It’s that time of year again🥳! This year, we were able to hold our traditional Engle group holiday party in-person. We shared delicious food, exchanged gifts through a white elephant game (fun!), and enjoyed the nice chilly December weather of San Diego. Tints of red and green color piqued our holiday excitement. From our lab to yours, we wish everyone a joyous holiday season and a most prosperous and healthy New Year!

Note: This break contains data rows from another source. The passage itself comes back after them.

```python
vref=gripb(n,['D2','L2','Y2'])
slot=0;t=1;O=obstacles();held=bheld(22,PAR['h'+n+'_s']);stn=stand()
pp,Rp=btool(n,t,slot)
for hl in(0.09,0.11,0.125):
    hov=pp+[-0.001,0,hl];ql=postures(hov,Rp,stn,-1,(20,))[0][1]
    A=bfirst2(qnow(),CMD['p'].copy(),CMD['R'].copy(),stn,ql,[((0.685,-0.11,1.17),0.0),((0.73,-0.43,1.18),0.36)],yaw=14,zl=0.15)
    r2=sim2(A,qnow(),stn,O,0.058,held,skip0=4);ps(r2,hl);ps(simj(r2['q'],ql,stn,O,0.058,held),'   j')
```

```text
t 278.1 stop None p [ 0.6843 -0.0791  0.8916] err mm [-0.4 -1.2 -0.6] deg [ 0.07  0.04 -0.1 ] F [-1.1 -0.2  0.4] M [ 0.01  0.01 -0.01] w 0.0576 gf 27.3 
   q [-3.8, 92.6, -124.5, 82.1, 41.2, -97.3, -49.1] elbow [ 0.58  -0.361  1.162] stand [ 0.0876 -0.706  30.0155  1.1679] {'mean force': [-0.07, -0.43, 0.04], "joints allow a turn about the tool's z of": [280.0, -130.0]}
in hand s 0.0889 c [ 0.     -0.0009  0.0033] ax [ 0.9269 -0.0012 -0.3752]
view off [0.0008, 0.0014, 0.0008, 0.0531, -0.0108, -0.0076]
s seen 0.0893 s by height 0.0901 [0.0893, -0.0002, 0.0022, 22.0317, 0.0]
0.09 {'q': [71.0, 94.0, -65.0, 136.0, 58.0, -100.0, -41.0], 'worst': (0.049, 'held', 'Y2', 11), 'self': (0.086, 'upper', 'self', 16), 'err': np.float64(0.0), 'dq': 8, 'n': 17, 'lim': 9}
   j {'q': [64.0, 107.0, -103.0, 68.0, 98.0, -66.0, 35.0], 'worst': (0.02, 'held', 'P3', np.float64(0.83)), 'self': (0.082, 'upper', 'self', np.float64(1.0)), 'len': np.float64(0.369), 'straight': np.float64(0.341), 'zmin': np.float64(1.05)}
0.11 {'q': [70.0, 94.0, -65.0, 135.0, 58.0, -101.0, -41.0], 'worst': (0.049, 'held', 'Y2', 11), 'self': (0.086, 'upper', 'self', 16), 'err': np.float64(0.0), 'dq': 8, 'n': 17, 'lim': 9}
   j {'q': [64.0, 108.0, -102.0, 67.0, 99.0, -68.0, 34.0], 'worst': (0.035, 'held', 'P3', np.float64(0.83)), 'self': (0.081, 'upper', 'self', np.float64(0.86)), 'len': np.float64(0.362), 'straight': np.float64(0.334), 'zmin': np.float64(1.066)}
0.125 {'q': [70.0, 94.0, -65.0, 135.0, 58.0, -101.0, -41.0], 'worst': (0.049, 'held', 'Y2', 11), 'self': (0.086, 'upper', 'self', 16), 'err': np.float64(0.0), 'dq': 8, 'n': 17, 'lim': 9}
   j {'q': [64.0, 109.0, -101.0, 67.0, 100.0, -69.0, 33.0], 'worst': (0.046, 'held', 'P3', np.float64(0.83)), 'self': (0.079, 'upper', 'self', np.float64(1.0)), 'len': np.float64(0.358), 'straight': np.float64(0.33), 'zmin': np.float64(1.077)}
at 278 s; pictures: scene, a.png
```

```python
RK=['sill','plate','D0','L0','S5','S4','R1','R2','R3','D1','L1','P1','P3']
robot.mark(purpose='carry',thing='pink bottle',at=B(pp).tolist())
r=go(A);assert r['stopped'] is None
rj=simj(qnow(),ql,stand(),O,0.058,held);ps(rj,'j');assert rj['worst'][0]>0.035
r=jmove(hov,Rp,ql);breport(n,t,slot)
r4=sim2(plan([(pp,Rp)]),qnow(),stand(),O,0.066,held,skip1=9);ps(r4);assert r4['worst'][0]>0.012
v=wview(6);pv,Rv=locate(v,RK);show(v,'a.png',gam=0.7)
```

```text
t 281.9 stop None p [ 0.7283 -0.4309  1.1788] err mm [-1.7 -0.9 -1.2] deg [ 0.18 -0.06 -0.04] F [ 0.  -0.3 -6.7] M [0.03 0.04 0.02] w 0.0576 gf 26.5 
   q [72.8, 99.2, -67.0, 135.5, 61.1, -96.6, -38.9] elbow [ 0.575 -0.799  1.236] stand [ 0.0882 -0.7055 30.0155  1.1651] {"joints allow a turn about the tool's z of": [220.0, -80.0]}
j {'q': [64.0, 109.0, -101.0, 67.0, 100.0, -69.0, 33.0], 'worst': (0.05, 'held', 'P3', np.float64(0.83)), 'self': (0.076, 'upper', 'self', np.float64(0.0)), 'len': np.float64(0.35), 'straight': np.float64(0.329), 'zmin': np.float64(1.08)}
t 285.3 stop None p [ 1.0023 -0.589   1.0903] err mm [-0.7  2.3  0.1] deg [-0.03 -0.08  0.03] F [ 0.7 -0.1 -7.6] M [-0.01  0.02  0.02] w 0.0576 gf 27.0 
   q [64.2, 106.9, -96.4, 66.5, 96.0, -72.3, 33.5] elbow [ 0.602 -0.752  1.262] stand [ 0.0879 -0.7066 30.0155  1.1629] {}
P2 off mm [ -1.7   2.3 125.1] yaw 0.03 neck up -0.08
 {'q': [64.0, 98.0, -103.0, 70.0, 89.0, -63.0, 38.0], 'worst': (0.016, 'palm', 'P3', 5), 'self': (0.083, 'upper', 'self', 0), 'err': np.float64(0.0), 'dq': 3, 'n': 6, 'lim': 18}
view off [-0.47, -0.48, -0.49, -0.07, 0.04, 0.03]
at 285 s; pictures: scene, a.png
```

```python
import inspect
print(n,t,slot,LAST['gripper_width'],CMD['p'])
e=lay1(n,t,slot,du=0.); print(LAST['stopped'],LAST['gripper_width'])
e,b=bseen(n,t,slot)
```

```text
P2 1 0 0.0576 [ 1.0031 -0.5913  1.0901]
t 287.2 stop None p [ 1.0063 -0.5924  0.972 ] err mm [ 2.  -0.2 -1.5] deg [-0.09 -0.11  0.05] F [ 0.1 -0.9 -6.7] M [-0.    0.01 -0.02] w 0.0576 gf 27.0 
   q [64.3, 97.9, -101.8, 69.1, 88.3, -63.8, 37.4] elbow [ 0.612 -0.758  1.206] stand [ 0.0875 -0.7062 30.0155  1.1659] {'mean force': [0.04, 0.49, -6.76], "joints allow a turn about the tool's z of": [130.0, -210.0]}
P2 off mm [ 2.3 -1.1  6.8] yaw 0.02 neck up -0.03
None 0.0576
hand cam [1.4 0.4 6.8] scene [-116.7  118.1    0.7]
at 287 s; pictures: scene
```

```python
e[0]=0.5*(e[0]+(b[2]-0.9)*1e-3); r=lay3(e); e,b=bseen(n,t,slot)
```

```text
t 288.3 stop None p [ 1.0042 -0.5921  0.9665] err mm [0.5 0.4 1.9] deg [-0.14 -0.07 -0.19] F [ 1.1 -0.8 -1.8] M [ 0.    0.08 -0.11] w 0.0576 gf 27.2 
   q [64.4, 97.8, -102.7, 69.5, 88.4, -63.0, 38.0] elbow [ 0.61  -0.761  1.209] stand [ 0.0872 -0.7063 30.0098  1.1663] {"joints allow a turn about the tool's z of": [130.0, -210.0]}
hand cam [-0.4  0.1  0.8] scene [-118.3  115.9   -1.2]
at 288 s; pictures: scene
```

We’ve recently started exploring foreign parts of the periodic table, and turned our attention to sulfur. Organosulfur compounds are useful in various settings, and three-component couplings represent a fast, efficient, and modular way to synthesize such compounds. Classical carbosulfenylation (the addition of a carbon and a sulfur(II) group across an alkene) proceed via a reactive thiiranium intermediate that is then opened in an SN2 fashion, with limitations arising from the electrophilic nature of the sulfenyl transfer groups typically employed. We envisioned an alternative organometallic approach relying on three-component catalytic coupling of organoboron nucleophiles, sulfenyl electrophiles, and unactivated alkenes. This novel transformation was enabled by the discovery of a new family of N–S electrophiles that possess perfectly balanced reactivity, which could be understood through computational studies. Hats off to the team, graduate student co-authors Zi-Qi and Taeho, and former SURF intern Yilin, who has since returned to UCSB to finish her senior year of college.
In a new book chapter that appears online this week, Luke, Alena, Taeho, and Zi-Qi review the broad field of metal-mediated difunctionalization of unsaturated organic compounds (i.e., those containing a carbon–carbon π-bond). The chapter is part of the forthcoming book Comprehensive Organometallic Chemistry IV edited by Prof. Ian Tonks.
This week Keary was selected together with Prof. Thomas Bennett (Cambridge) to receive the 2021 ChemComm Emerging Investigator Lectureship. The award recognizes scientists in the early stages of their independent academic careers who have made exceptional contributions to the field of chemistry. As part of the award, in 2022 Keary will give a series of lectures in both in-person and virtual format . Congrats to Keary and the entire Engle lab past and present for contributing the science being recognized!